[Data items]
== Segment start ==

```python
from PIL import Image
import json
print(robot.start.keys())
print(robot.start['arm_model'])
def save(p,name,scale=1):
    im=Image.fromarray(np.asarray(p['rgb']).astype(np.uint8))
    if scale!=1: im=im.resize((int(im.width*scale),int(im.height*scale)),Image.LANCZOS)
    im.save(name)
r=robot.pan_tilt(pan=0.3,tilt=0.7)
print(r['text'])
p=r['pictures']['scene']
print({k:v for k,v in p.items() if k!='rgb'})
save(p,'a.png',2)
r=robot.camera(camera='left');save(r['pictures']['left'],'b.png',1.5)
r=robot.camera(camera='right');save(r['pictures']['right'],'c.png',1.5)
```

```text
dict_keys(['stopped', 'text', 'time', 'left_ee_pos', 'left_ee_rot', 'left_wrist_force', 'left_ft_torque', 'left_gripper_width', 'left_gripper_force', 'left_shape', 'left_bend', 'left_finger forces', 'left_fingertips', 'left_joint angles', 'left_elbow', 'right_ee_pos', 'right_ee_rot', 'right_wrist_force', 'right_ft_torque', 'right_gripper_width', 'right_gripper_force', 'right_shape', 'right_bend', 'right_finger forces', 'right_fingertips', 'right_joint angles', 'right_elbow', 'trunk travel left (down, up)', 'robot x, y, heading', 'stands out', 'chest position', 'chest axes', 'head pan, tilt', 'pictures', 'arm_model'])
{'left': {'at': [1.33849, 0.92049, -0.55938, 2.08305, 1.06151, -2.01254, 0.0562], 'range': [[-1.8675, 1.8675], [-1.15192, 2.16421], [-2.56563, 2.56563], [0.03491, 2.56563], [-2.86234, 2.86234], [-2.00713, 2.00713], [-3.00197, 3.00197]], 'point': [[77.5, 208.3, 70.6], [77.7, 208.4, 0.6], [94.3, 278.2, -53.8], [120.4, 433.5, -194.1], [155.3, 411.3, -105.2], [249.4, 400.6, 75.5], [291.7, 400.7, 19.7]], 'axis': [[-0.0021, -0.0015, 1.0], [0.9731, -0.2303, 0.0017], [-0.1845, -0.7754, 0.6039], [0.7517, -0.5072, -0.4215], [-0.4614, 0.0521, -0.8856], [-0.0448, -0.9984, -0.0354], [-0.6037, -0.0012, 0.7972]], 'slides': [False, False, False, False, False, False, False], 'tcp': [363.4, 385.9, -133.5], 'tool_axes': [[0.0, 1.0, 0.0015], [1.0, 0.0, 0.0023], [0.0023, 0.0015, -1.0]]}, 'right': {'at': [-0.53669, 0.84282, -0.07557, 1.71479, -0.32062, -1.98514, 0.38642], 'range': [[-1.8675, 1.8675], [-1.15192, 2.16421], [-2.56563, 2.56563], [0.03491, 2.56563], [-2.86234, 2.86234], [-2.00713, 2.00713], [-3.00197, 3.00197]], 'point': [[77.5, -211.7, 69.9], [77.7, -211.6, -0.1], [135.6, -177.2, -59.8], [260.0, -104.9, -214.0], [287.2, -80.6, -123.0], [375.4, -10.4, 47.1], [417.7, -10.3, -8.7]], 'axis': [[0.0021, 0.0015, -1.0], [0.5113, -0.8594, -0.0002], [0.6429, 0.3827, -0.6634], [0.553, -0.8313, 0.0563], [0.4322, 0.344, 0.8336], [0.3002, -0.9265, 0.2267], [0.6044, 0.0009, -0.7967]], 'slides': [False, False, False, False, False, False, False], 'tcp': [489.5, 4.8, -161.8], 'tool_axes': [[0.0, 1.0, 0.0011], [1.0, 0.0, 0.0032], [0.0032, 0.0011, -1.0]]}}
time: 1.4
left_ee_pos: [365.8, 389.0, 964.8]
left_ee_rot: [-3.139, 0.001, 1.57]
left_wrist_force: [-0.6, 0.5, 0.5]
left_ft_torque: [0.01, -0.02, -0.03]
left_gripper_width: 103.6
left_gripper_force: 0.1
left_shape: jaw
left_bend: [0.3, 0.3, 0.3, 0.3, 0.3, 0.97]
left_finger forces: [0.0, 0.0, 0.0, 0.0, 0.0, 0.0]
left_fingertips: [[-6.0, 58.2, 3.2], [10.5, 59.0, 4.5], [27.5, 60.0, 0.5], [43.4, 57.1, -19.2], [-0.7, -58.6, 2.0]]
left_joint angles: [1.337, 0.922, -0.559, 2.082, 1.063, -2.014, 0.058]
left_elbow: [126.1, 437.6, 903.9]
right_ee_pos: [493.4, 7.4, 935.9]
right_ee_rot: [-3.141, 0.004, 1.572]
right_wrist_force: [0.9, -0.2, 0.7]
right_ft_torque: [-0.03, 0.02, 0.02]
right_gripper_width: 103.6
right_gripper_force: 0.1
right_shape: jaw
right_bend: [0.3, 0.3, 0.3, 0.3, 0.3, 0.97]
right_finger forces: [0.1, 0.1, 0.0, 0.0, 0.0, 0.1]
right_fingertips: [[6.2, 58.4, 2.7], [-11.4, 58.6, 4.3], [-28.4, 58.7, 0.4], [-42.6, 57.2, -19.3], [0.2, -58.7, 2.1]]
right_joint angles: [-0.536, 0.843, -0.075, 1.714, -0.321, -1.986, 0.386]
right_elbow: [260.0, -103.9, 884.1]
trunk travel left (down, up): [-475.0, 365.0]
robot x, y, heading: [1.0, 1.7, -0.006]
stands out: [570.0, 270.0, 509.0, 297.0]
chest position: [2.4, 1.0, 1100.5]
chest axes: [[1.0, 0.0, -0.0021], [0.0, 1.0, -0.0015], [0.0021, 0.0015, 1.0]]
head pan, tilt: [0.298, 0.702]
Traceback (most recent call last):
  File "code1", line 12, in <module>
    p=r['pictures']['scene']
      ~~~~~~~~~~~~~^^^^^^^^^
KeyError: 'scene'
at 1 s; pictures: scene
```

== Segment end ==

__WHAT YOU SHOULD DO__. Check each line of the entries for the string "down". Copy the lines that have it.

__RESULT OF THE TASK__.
dict_keys(['stopped', 'text', 'time', 'left_ee_pos', 'left_ee_rot', 'left_wrist_force', 'left_ft_torque', 'left_gripper_width', 'left_gripper_force', 'left_shape', 'left_bend', 'left_finger forces', 'left_fingertips', 'left_joint angles', 'left_elbow', 'right_ee_pos', 'right_ee_rot', 'right_wrist_force', 'right_ft_torque', 'right_gripper_width', 'right_gripper_force', 'right_shape', 'right_bend', 'right_finger forces', 'right_fingertips', 'right_joint angles', 'right_elbow', 'trunk travel left (down, up)', 'robot x, y, heading', 'stands out', 'chest position', 'chest axes', 'head pan, tilt', 'pictures', 'arm_model'])
trunk travel left (down, up): [-475.0, 365.0]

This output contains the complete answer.